Start making the cookie dough with the wet ingredients

If you have not yet taken the butter and cream cheese out of the refrigerator to allow them to soften to room temperature, you should do that now. Softening them first will make mixing them much easier, and help them blend together cohesively. Mix the softened butter and cream cheese together using an electric mixer (either hand or stand is fine). When the butter and cream cheese are smoothly and completely combined, add the powdered sugar. Use the electric mixer to combine until fluffy, for about one minute. Then fold in the egg and the vanilla, thus forming the cream cheese base for your dough.

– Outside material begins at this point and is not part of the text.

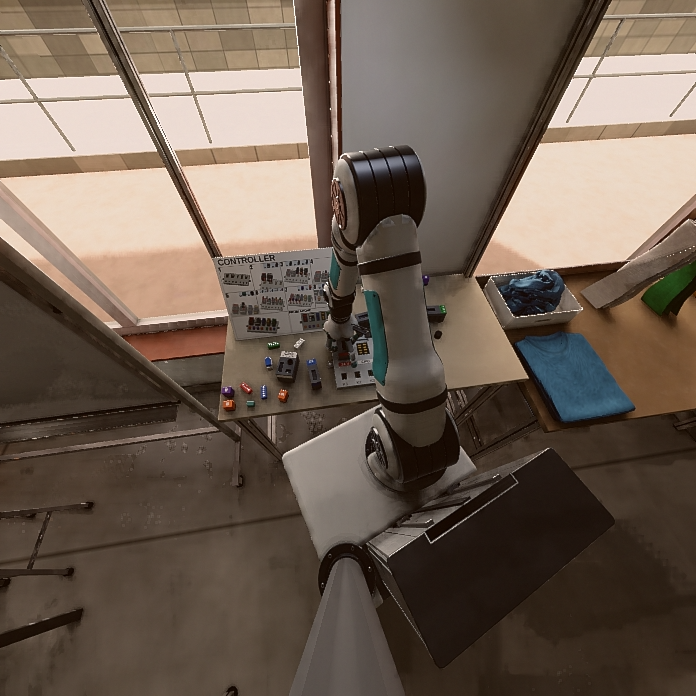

Give the cookies their Christmas colors

They wouldn't be Christmas cookies without a little festivity, right? Set aside the mixture you just made, and grab a medium-sized bowl. Use the medium-sized bowl to whisk together the flour, baking powder, red sprinkles, and green sprinkles. Then, add this to the mixture you just set aside, and combine these thoroughly, using a wooden spoon. Cover the resulting dough with plastic wrap, and refrigerate for one hour, but set a timer for 30 minutes and move on to the next step.

Drop the dough by spoonfuls, and bake

When the 30-minute timer goes off, set it again for another 30 minutes, and go ahead and preheat your oven to 375 F. Line a baking sheet with parchment paper. Then when the timer goes off again, take the dough out of the refrigerator, and divide it into 24 equal-sized balls. Set them on the baking sheet about 1-inch apart. Pop the sheet in the oven and bake for 10 minutes, at which point, if the cookies are forming cracks on top, take them out of the oven and let them cool at room temperature, still on the baking sheet. If they aren't quite cracking yet, then give them another two minutes.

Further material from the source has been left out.